This is hardly to say that things have not remained difficult in Iraq. The insurgency is still raging. It has the capacity to kill, to instill fear, and perhaps ultimately to destabilize the elected government. What the election did do, however, was to confirm what was already suggested by the insurgency's clear lack of any political program, any political wing, any ideology, indeed even any pretense of competing for hearts and minds. The election exposed the insurgency as an alliance of Baathist nihilism and atavistic jihadism, neither of which has a large constituency in Iraq.

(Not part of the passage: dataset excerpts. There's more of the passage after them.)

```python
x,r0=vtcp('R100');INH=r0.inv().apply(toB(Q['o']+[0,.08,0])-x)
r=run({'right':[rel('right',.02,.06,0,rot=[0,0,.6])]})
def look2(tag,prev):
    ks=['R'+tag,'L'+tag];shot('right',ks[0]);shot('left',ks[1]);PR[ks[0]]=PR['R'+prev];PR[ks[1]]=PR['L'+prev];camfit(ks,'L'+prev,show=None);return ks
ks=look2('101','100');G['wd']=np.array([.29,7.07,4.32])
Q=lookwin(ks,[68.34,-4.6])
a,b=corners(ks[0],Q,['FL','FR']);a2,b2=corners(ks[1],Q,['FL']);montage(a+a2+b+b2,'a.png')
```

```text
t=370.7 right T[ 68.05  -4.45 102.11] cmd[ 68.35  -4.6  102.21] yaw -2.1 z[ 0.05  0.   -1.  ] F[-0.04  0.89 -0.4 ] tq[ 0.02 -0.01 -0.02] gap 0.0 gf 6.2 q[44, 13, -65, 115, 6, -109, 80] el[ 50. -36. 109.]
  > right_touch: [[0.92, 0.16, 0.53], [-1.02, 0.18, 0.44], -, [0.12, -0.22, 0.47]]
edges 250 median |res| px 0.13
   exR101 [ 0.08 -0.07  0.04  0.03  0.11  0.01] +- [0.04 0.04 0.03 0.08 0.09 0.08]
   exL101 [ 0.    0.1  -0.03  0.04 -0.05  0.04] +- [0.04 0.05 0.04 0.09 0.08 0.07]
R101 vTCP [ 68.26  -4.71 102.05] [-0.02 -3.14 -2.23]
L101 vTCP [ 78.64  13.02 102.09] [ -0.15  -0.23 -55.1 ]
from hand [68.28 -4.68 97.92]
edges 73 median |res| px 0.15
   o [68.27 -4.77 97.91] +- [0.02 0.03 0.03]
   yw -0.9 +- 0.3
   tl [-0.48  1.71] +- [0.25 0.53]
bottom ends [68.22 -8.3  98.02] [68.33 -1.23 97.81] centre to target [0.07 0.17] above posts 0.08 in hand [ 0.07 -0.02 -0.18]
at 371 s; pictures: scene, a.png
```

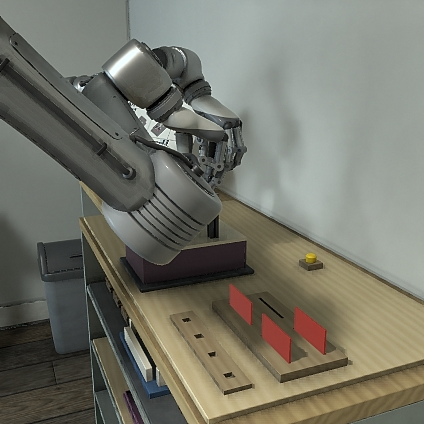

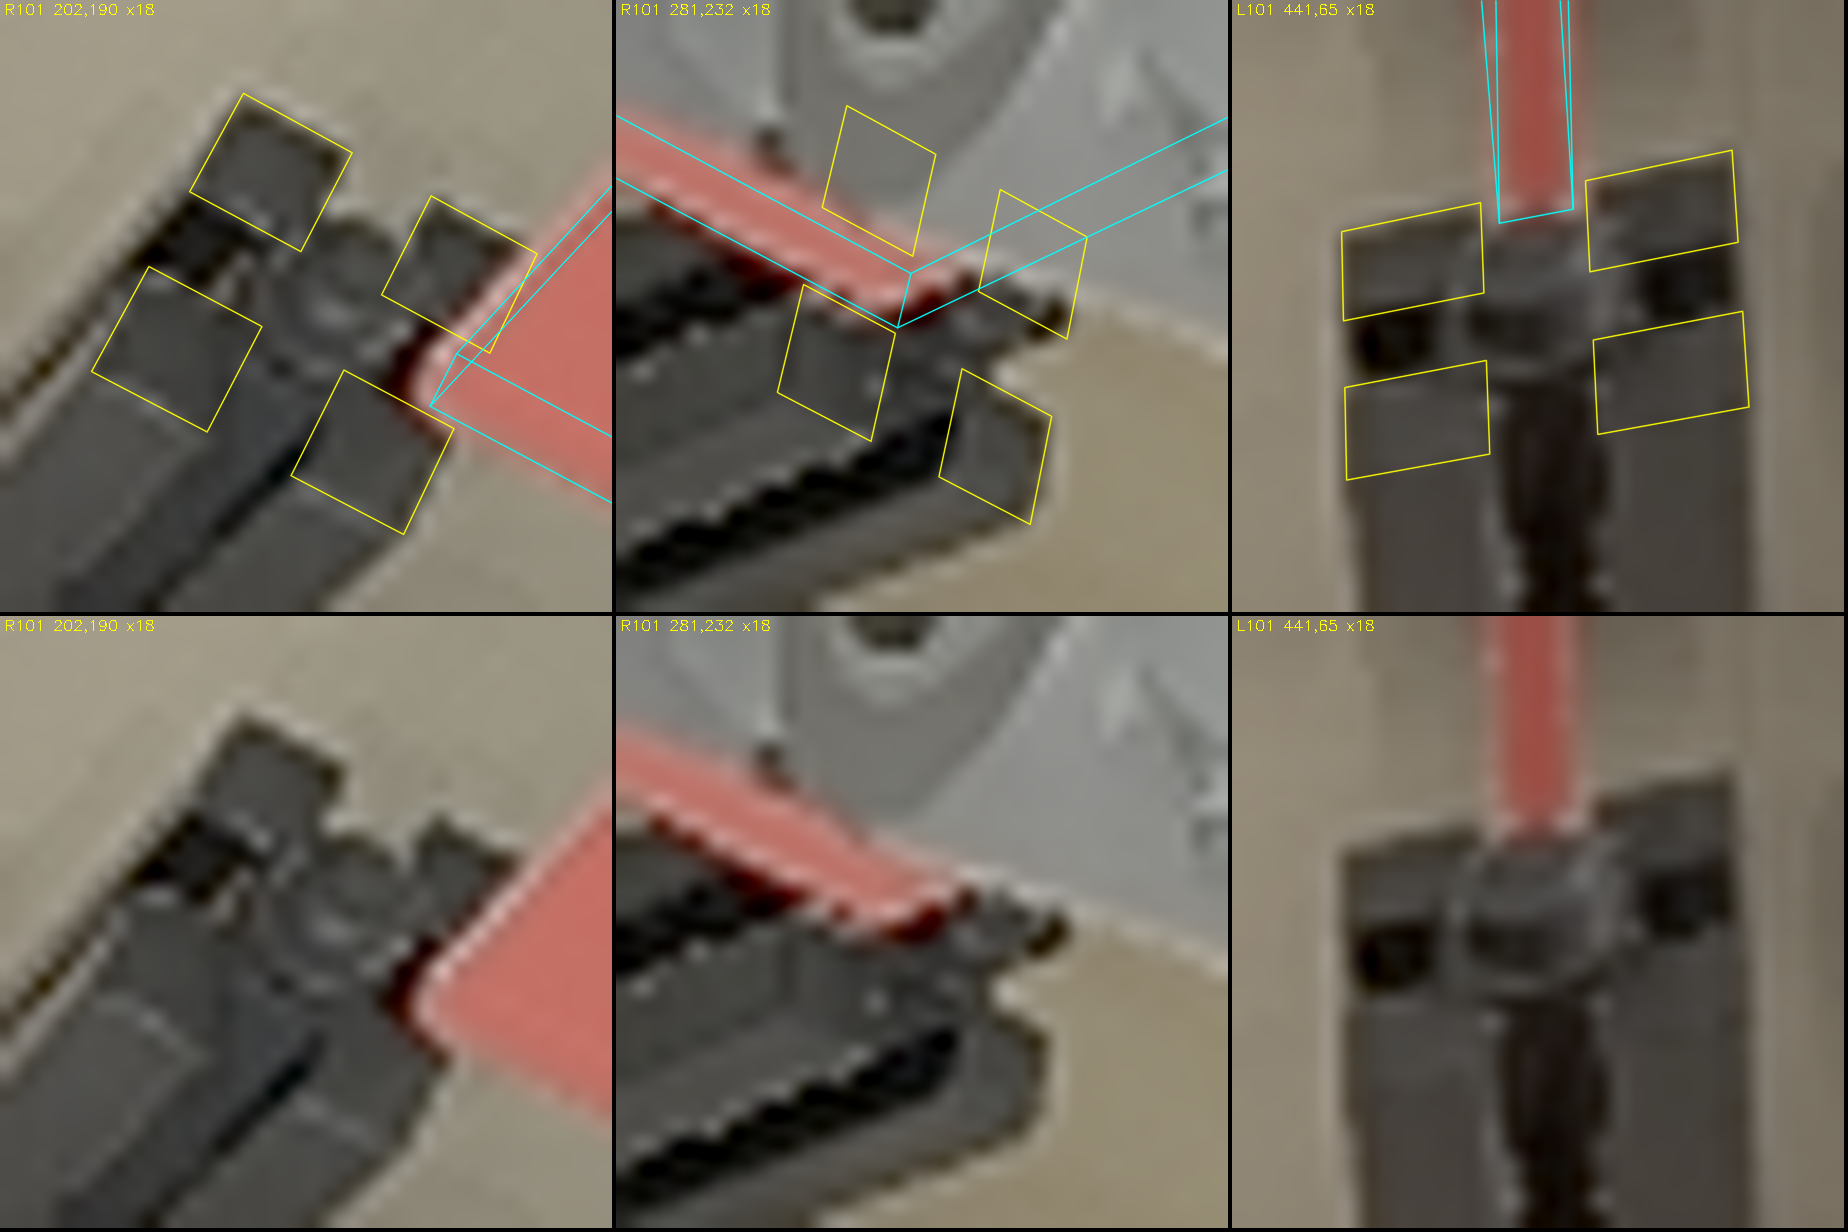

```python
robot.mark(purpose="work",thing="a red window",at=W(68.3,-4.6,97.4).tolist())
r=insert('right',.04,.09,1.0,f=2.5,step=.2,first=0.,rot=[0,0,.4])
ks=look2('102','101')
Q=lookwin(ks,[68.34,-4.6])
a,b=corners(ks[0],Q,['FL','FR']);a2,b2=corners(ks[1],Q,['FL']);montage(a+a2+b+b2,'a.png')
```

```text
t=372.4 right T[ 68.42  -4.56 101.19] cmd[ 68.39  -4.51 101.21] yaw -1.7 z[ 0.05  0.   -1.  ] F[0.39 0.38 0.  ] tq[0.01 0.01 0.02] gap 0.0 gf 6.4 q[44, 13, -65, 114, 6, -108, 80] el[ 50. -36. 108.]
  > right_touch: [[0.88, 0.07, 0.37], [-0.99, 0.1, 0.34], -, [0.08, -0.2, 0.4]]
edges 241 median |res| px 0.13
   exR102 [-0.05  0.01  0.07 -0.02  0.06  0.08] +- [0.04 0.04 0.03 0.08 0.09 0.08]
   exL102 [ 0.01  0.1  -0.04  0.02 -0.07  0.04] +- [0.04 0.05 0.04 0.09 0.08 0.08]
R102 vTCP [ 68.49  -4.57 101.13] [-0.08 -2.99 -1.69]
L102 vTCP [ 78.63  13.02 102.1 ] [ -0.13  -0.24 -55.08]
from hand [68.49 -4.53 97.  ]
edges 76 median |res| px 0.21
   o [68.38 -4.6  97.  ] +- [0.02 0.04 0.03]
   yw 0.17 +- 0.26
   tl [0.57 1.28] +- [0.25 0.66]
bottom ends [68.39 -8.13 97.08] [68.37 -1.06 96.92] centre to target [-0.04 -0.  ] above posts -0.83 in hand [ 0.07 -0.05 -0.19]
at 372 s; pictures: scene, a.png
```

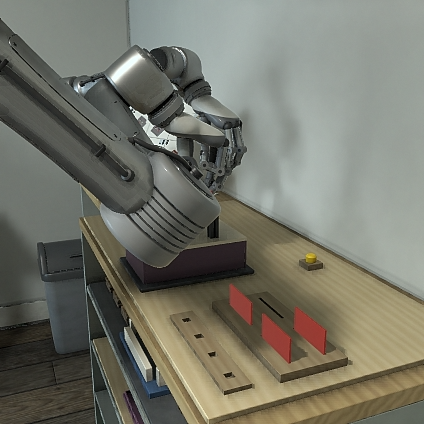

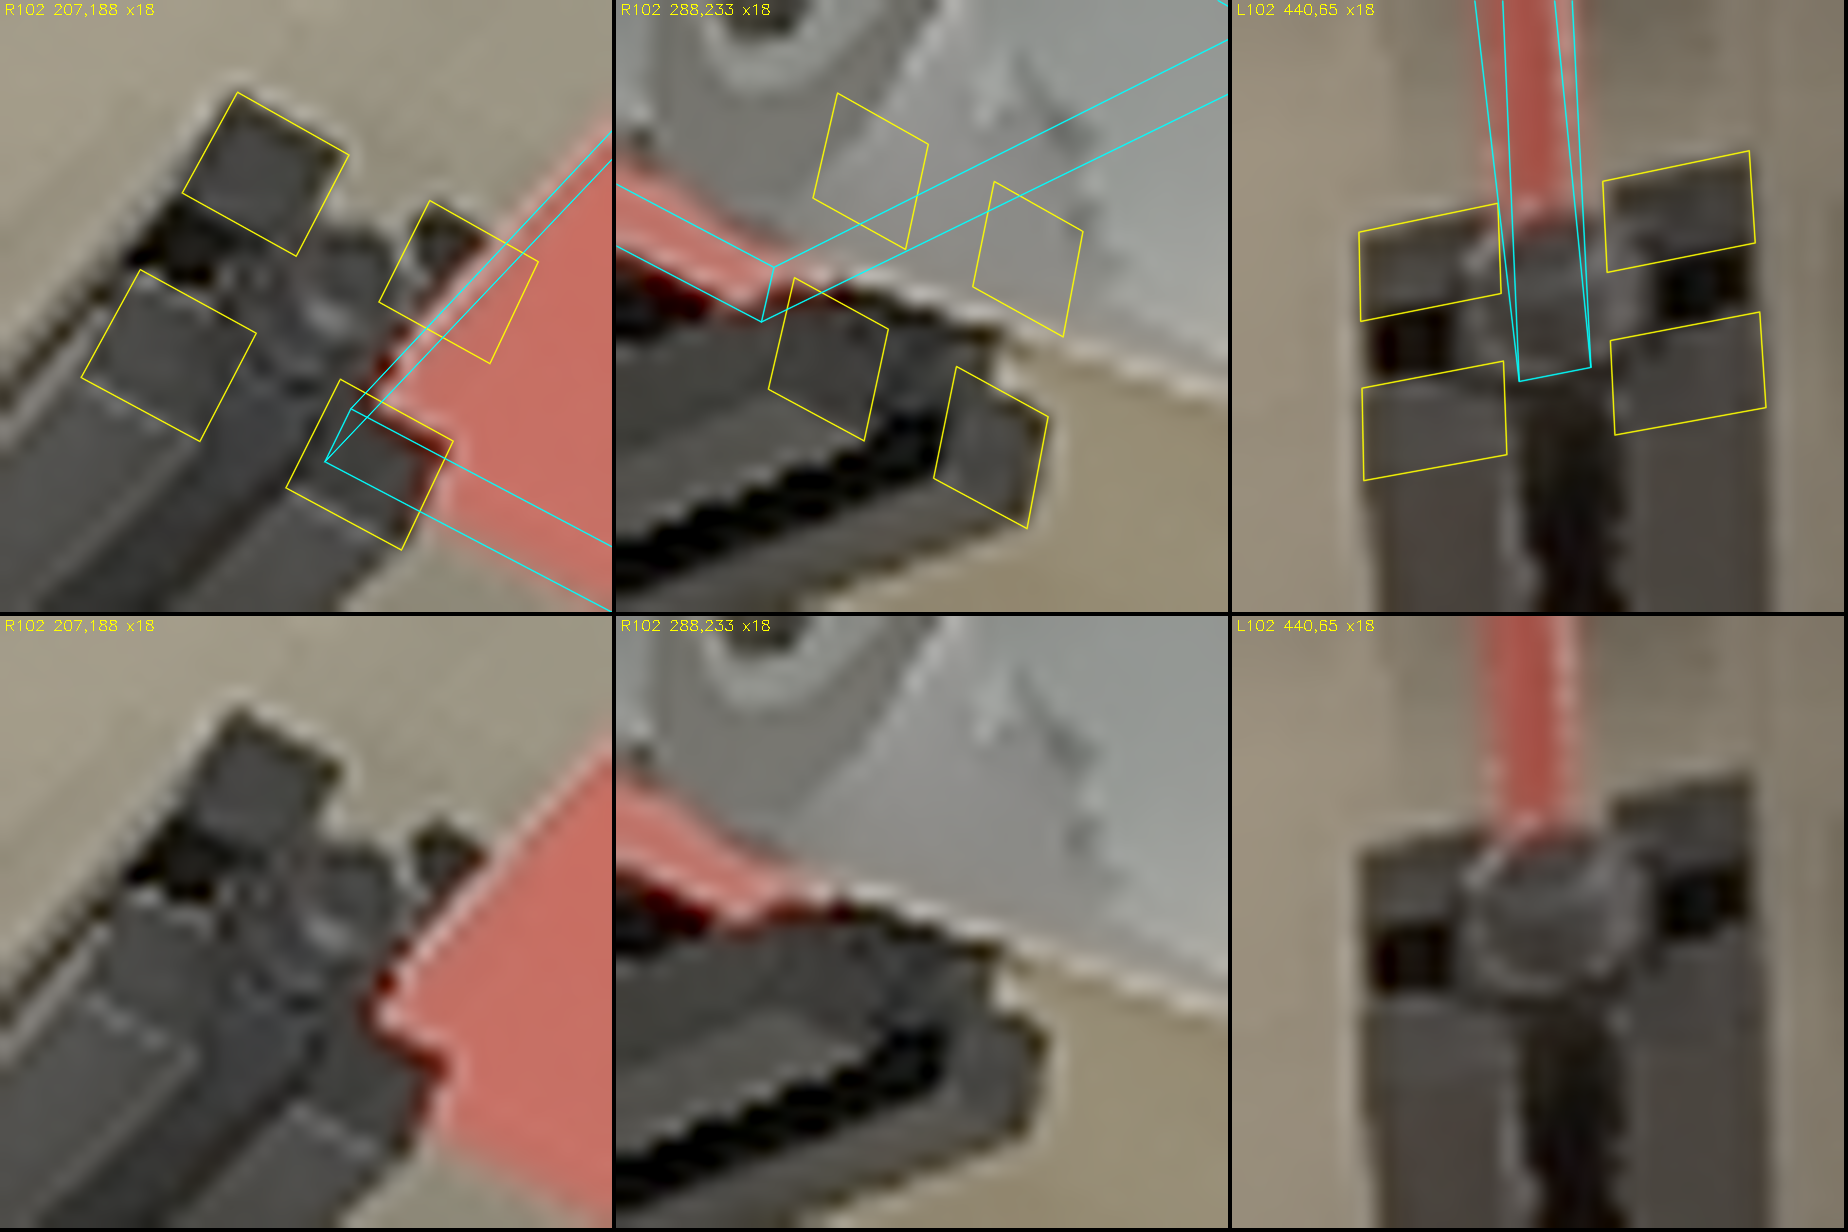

And that is hardly all. The elections newly empowered fully 80% of the Iraqi population--the Kurds and the Shiites--and created an indigenous representative leadership with a life-and-death stake in defeating the insurgency. By giving that 80% the political and institutional means to build the necessary forces, the elections infinitely improved the chances that a stable, multiethnic, democratic Iraq can emerge, despite the current mayhem. As Fouad Ajami wrote in The Wall Street Journal on May 16, upon returning from a visit to the region:

"The insurgents will do what they are good at. But no one really believes that those dispensers of death can turn back the clock. . . . By a twist of fate, the one Arab country that had seemed ever marked for brutality and sorrow now stands poised on the frontier of a new political world."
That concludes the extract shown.